Predictive Analytics and Machine Learning in Direct Marketing for Anticipating Bank Term Deposit Subscriptions

Ahmed Mohamed Zaki 1 * , Nima Khodadadi 2 , Wei Hong Lim 3 , S. K. Towfek 4

  • 1 Computer Science and Intelligent Systems Research Center, Blacksburg 24060, Virginia, USA - (azaki@jcsis.org)
  • 2 Department of Civil and Architectural Engineering, University of Miami, Coral Gables, FL, USA - (nima.khodadadi@miami.edu )
  • 3 Faculty of Engineering, Technology and Built Environment, UCSI University, Kuala Lumpur 56000, Malaysia - (limwh@ucsiuniverisity.edu.my)
  • 4 Faculty of Engineering, Technology and Built Environment, UCSI University, Kuala Lumpur 56000, Malaysia - (sktowfek@jcsis.org)
  • Doi: https://doi.org/10.54216/AJBOR.110110

    Received: July 28, 2023 Revised: October 14, 2023 Accepted: December 12, 2023
    Abstract

    Direct marketing strategies in the banking sector have undergone evolution with the integration of predictive analytics and machine learning techniques. The focus of this study is on the utilization of these technologies to foresee bank term deposit subscriptions. The methodology encompasses data exploration, visualization, and the implementation of machine learning models. Datasets from Kaggle are employed, relationships within the data are explored through crosstabulations and heat maps, and feature engineering and preprocessing techniques are applied.

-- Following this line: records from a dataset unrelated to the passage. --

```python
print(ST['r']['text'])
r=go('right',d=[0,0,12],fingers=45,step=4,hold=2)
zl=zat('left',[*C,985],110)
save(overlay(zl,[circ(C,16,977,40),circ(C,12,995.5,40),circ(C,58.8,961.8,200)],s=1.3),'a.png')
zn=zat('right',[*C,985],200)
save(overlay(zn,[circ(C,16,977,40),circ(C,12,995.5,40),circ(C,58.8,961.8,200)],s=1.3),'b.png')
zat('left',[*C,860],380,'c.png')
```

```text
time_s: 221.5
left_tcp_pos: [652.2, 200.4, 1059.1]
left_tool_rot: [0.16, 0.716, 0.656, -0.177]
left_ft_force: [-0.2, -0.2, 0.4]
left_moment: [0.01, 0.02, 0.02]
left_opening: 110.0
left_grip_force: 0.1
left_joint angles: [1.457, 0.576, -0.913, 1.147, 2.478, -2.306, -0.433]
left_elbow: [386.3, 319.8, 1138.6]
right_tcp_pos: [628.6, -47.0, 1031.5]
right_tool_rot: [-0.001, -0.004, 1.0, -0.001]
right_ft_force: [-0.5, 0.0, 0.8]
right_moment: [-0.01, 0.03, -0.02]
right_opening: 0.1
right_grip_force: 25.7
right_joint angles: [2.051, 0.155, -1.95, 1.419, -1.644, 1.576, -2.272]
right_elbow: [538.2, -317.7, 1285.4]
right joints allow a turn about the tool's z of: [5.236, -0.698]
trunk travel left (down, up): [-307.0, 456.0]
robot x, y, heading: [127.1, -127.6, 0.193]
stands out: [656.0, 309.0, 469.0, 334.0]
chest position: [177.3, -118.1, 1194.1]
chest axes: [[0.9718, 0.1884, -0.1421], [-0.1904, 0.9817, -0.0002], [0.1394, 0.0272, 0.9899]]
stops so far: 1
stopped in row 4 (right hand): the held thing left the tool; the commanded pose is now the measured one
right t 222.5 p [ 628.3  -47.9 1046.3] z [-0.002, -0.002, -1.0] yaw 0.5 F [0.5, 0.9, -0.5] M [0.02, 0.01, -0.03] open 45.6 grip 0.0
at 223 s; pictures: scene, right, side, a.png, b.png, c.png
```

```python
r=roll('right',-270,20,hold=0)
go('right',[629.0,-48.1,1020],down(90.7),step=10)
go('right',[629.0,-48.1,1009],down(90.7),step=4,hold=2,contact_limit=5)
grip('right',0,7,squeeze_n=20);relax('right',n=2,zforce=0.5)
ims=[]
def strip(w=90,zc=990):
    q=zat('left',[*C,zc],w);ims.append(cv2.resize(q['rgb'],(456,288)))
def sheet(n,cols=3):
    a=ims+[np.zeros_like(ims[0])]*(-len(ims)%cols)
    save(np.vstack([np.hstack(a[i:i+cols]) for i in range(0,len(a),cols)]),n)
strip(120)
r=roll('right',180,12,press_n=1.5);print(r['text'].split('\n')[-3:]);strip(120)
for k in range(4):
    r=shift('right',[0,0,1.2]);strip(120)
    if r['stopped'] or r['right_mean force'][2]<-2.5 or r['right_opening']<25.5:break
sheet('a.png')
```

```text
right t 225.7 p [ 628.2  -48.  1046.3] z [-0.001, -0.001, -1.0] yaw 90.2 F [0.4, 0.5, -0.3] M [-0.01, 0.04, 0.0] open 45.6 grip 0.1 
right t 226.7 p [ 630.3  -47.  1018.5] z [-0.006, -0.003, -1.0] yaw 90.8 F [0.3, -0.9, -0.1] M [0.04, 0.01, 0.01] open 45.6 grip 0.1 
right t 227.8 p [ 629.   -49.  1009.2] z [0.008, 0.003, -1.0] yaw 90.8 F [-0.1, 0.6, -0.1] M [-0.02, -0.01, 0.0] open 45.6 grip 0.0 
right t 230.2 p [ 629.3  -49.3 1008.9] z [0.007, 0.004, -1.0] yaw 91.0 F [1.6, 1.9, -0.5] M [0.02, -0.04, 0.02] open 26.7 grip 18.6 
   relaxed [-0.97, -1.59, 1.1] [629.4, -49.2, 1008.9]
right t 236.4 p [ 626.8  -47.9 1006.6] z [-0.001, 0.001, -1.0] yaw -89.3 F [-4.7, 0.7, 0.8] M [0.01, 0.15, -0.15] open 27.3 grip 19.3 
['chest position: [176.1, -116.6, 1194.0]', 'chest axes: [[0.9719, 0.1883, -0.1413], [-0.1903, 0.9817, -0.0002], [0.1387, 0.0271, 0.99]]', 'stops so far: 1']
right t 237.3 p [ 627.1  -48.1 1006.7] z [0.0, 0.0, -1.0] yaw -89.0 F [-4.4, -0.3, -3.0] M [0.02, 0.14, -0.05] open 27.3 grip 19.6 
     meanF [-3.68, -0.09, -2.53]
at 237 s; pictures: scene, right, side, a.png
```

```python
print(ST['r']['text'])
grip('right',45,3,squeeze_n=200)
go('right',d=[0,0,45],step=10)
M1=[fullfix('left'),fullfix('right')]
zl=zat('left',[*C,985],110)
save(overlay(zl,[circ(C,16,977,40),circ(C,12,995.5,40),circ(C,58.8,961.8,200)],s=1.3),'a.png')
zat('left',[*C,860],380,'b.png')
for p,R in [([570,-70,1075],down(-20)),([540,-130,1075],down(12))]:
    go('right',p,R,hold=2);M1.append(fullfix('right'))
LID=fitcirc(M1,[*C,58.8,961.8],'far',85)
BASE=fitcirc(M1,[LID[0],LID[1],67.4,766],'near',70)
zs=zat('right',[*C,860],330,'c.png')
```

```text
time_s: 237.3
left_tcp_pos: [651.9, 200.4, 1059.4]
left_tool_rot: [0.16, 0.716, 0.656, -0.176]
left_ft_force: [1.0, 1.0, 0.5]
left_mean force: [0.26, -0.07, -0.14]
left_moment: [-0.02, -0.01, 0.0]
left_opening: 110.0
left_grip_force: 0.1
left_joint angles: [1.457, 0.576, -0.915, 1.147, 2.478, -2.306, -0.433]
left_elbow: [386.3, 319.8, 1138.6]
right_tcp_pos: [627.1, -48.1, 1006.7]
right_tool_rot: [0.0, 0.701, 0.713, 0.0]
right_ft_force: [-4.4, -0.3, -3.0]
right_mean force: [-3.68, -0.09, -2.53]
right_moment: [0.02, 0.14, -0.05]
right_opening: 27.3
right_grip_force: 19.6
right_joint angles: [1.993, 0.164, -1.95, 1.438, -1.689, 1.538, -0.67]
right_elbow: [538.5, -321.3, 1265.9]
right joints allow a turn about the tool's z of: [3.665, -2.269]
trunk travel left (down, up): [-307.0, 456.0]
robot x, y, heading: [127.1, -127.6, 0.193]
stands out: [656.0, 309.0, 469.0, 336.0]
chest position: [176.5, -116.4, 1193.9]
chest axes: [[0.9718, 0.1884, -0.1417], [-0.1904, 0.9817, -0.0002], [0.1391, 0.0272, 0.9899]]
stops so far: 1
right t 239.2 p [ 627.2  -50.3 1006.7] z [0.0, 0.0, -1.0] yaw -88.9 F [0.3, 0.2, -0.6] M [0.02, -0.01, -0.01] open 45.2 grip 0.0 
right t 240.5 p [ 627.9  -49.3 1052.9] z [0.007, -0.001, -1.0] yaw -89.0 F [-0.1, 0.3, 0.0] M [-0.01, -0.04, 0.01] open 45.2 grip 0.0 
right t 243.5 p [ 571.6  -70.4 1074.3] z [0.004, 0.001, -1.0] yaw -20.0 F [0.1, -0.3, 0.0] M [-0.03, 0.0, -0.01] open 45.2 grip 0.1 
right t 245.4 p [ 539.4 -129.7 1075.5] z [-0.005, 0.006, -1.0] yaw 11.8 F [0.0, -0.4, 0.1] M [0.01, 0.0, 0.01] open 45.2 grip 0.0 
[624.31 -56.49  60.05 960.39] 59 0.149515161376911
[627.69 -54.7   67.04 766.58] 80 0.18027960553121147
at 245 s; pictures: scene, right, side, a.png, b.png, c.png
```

The study individually implements models such as SGD Classifier, k-nearest neighbor Classifier, and Random Forest Classifier. The results indicate that the best performance among the evaluated models was exhibited by the Random Forest Classifier, achieving an accuracy of 87.5%, a negative predictive value (NPV) of 92.9972%, and a positive predictive value (PPV) of 87.8307%. These findings provide valuable insights for banks seeking to optimize their marketing strategies within the dynamic landscape of the financial industry.

    Keywords :

    Direct Marketing , Predictive Analytics , Machine Learning , Bank Term Deposit Subscriptions , Data Exploration , Feature Engineering.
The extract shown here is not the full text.